Further reading: [1] [2] [3] [4]

Advisor: Mohammad Abdulaziz

Interval Analysis Based Verification of Neural Networks:

Deep neural networks are currently in heavy use in many applications, some of which are safety critical. One problem with them is that there are not theoretical foundations, let alone formal guarantees, on machine learning algorithms that train these deep neural networks. One approach to resolve that situation is by verifying that the trained neural networks themselves satisfy certain properties, e.g. that the outputs remain within certain bounds.
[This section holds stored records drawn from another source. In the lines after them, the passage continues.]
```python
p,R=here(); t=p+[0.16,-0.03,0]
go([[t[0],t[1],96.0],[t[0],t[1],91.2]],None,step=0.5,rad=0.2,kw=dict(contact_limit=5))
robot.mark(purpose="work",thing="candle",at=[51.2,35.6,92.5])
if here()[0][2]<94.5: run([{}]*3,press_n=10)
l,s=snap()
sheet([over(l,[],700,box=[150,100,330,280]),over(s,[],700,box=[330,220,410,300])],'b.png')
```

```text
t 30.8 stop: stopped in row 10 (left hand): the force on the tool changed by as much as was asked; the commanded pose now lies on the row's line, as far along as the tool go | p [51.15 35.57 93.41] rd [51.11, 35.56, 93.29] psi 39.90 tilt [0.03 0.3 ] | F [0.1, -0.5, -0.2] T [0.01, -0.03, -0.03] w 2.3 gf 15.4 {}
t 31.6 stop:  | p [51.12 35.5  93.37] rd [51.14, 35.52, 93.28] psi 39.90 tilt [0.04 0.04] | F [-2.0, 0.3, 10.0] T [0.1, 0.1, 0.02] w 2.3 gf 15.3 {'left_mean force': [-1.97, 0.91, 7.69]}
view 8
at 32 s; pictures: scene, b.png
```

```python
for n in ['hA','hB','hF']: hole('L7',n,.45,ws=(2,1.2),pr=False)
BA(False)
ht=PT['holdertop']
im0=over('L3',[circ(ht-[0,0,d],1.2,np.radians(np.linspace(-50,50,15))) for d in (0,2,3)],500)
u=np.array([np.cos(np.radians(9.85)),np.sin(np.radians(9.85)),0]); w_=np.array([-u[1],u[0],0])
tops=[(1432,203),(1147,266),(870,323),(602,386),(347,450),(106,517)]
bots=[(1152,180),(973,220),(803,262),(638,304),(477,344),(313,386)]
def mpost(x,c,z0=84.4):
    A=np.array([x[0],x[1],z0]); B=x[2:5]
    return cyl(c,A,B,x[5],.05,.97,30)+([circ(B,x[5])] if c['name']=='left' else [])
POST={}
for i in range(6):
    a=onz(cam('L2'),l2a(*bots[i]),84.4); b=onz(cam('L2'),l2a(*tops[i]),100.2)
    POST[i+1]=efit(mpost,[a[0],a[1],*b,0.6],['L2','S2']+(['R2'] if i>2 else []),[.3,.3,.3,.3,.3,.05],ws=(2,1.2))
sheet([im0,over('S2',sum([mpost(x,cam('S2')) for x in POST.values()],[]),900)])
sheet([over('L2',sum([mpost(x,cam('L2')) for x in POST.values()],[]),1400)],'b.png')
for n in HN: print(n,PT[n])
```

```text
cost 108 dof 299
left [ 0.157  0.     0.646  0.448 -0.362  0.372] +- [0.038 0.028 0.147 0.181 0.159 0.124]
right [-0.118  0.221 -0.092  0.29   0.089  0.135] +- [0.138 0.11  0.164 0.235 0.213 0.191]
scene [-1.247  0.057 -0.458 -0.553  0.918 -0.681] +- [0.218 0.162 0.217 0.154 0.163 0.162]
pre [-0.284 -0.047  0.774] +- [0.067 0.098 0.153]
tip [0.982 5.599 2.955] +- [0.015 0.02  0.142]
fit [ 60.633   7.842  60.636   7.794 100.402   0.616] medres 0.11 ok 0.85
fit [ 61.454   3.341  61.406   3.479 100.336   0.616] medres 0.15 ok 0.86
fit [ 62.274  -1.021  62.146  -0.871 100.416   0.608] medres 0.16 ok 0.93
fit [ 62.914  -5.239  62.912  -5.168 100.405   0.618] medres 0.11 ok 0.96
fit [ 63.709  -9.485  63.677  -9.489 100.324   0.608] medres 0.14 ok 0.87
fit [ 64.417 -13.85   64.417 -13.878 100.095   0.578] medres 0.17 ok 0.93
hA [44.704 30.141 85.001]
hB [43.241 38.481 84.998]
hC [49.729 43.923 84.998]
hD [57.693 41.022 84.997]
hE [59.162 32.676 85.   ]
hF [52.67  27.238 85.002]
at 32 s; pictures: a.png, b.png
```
One successful approach to perform this is via interval analysis [1,2]. In this project you would formally verify an interval analysis based method for verifying neural networks.

Further reading: [1] [2]

Advisor: Mohammad Abdulaziz, Tobias Nipkow

Graph Theory and Algorithms:

There is an ongoing effort to build a unified library of graph theory and algorithms in Isabelle 1. In this project you would participate in the development of this graph library by either porting results from other theorem provers, or by formalising new results into that library. Some interesting directions would be: algorithms for computing strongly connected components in a digraph, connecting graph theoretic concepts, like matchings and weighted matchings, to linear programming. You can also suggest an interesting graph theoretic concept or algorithm, if you have one.

Further reading: [1]

Advisor: Mohammad Abdulaziz

Number Theoretic Transform

The number theoretic transform (NTT) is an extension of the classic discrete Fourier transform (DFT) to finite fields. Similar to the DFT, it is a convolution to quickly compute a multiplication eg. of large integers or large degree polynomials. This has applications in computer arithmetic and cryptography, especially in lattice-based cryptography. The goal of this project would be to define the number theoretic transform and verify its correctness (eg. along these lines).

Advisor: Katharina Kreuzer

Algebraic lattices

The goal of this project is to formalise some basic concepts from algebraic lattice theory. In algebra, lattices are discrete subgroups of \(\mathbb{R}^n\), for example \(\mathbb{Z}^n\) is a lattice (see for example). The application of algebraic lattices is huge: from chemistry where they describe the underlying structures of crystals to wallpaper groups and number theory in mathematics and lattice-based cryptography in computer science. The latter is of special interest, since the most known quantum-resistant cryptographic schemes rely on lattices. Example topics include the formalisation of lattices, their bases, transition between bases, the fundamental domain, Minkowski’s theorem or others. Another interesting topic is to formalise the basic lattice problems, such as the shortest vector problem (SVP), the closest vector problem (CVP) or similar

Advisor: Katharina Kreuzer

Unification Hints

Unification hints are a controlled mechanism to extend unification procedures with new inference rules: if the standard unification procedure fails, the set of collected unification hints is matched against the goal for an appropriate alternative.

This mechanism is particularly useful for interactive theorem provers such as Isabelle, where users can provide such hints to guide the unifier to find solutions for seemingly trivial equalities which might not hold by pure unification but by using special domain knowledge. Beyond extending the strength of the unifier, unification hints can be used to build mechanisms such as type classes and reification tactics.

The goal of this project is to extend the existing implementation of unification hints in Isabelle. Currently, the first-order unifier and higher-order pattern matcher are able to work with unification hints. The first step of the project is to extend the full higher-order unification procedure to work with unification hints as well.

The second step of the project is to prove the usefulness of unification hints in the Isabelle/HOL environment. First, a non-trivial reification tactic should be implemented. Finally, a mechanism to integrate type classes in the user space of Isabelle (that is outside the Isabelle kernel) should be designed and implemented.

The project requires good functional programming experience as the code must be written in Isabelle/ML as well as basic experience with Isabelle/HOL.